More than 20 years ago, Dr. Norman Anderson at the Robert Boisonneault Oncology Institute successfully treated a man whose metastatic melanoma had produced 23 brain lesions. Anderson performed whole brain radiation, administering low doses twice a day. His discovery led to a study with 19 patients, whose melanomas together had metastasized to the brain, other areas of the head, neck, lung, abdomen, liver, pelvis, and extremities, along with lymph nodes. They had all exhausted their other treatment options.

In a recent presentation, Dr. Anderson reports that 108 patients whose melanomas involved 171 areas in the body have completed treatment. Eighty percent of people whose melanoma was metastatic at the outset are alive three years after radiation treatment, and the occurrence of further disease elsewhere over time has been “markedly diminished if not eliminated, increasing the potential for a cure.” Other patients have remained disease-free for up to a decade and longer.

Dr. Anderson’s radiation protocol, often used without the addition of surgery or pharmaceuticals, eliminated melanomas that had been resistant to other procedures, or that had returned following surgery, chemotherapy, and immunotherapy.

Dr. Anderson points out that timing is key, and there is a big difference between once-daily radiation (the current standard of care) and smaller doses of twice- daily radiation. More frequent radiation has eliminated tumors even in untreated areas, a historically rare phenomenon called the abscopal effect.

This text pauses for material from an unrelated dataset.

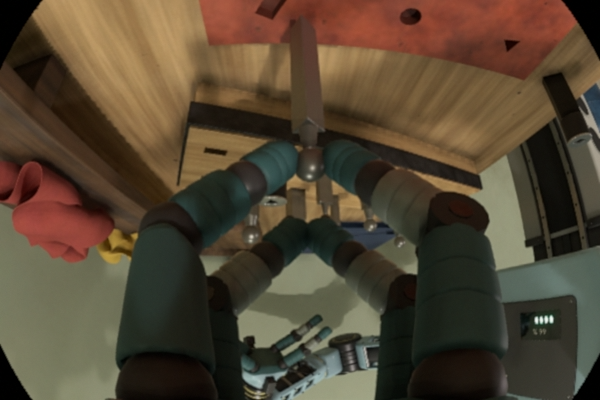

Such tumor reduction beyond the treatment area may be due to an immune response resulting from the repeated lower radiation doses.

Twice-daily radiation can eliminate all signs of the disease, reduce side effects significantly, and extend patient survival, for a small fraction of the cost of other treatments. According to the medical literature, treating advanced melanoma in which surgery is not an option can cost around $1.6 million to add a single year of progression-free survival. “This places overwhelming and undue pressure upon our medical oncology colleagues to deliver both optimal care but with little or no ability to control its financial burden,” Dr. Anderson says. “Treatment with twice daily radiation as an alternative appears to offer optimum results while markedly decreasing overall cost to a few percent.”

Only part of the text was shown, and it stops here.